According to the transmission endless belt of the present invention, of the pair of divided pins consisting of the long pin and the short pin, a part (contact portion) of the retainer fixed to the long pin faces the end face of the short pin. Therefore, the short pin is prevented from coming off the link plate by the retainer. Therefore, it is possible to prevent the divided pins (long and short pins) from coming off and prevent the link plate from being displaced by allowing the relative rotation of the divided pins by the minimum number of retainers.

Claims

The scope of the claims

1. A transmission endless belt that is wound around two pulleys to transmit torque between the pulleys, and has a number of link plates and links adjacent to each other in the width direction of each belt so that their peripheral surfaces are in contact with each other and are relatively rotatable. A transmission endless belt comprising: a pair of split pins that are fitted into a plate and connect the link plates to each other to form an endless link; and a retainer that is fixed to an end of the split pin and prevents the split pin from coming off.

The split pin is composed of a long pin having both end faces abutting against the pulley wall, and a short pin having both end faces separated from the bully wall, and the retainer is provided on an end peripheral surface of the long pin. An endless transmission belt having a contact portion between a fixed portion and an end surface of the short pin.

2. The retainer is formed of an annular member, and is fixed to an end of the elongate pin by press-fitting the inner surface of the elongate pin into a peripheral surface of the elongate pin with the inner diameter part as a fixing part. The endless belt for transmission according to claim 1, which covers an end surface of the short pin.

3. The retainer is formed of a snap ring that can be elastically deformed in a radially expanding direction, and the long pin has a groove at an end thereof for fitting the snap ring. 2. The endless transmission belt according to claim 1, wherein the retainer is fixed to an end of the long pin, and the contact portion covers an end surface of the short pin.

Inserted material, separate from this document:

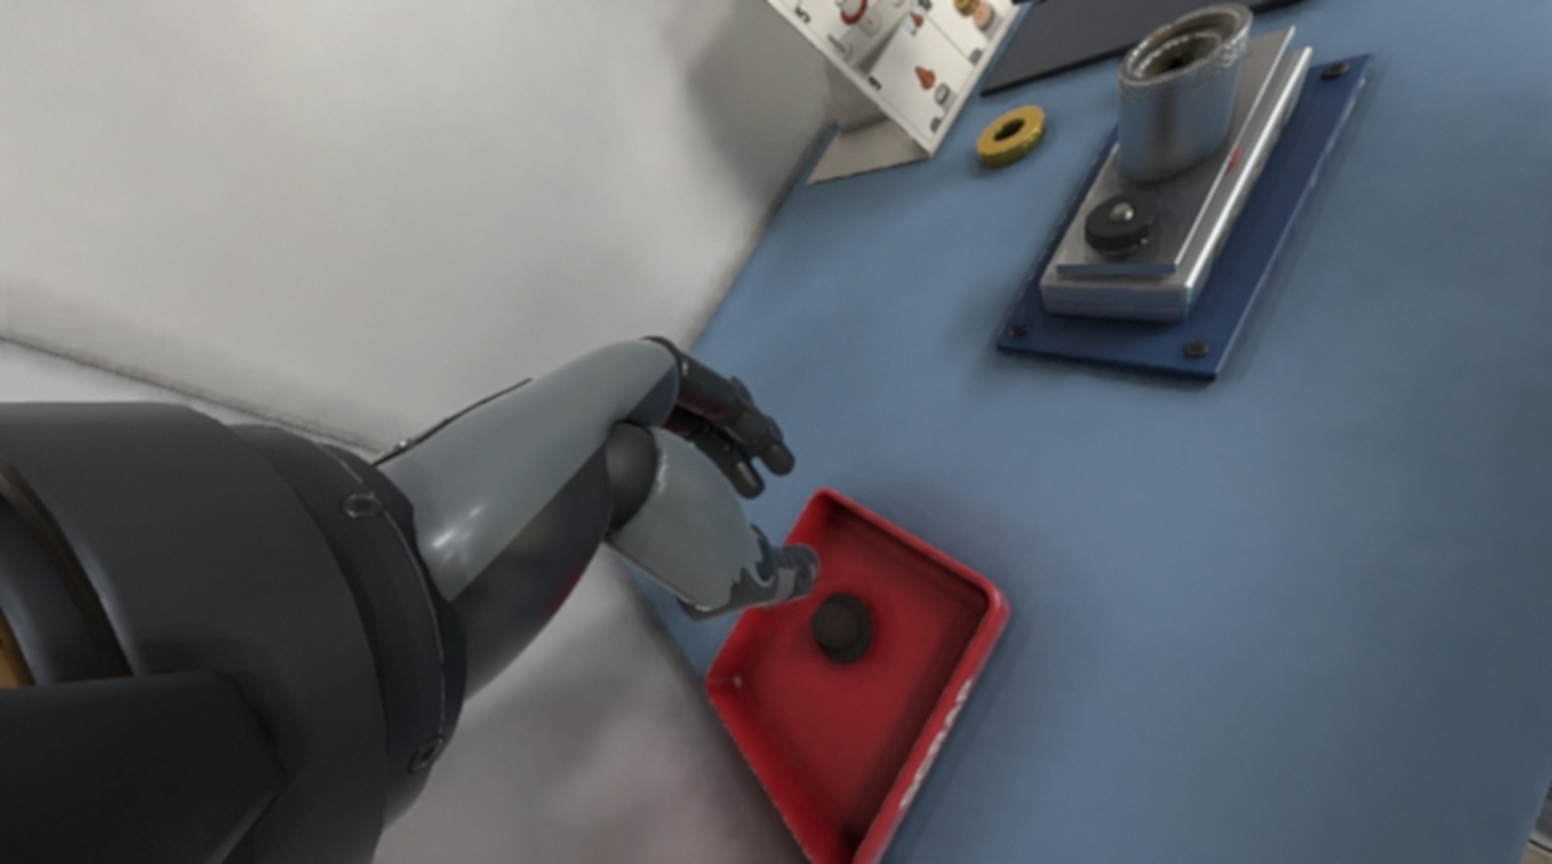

4. The retainer has a pair of side plate portions having, as fixing portions, fitting holes to be fitted into end peripheral surfaces of the long pins, and side plate portions at both ends of the long pins across a belt in the width direction. And a flexible connecting portion for connecting the two to each other. The connecting portion is bent and the fitting holes of the side plate portions are fitted into both ends of the long pin, thereby being fixed to the long pin. 2. The endless belt for conduction according to claim 1, wherein a contact portion covers an end surface of the short pin.

5.The transmission device according to claim 4, wherein the connecting portion of the retainer connects the side plate portions at both ends of the long pin to each other by straddling a belt in a width direction at a position in contact with a peripheral surface of the link plate. Edge belt

6. The endless belt for transmission according to claim 1, wherein the contact portion of the retainer has a contact surface that covers the entire end surface of the short pin.

7. The thickness of the retainer along the longitudinal direction of the long pin is at least partly substantially the same as the interval between the pulley wall surface and the outermost surface in the belt width direction of the link plate. The endless transmission belt according to claim 1.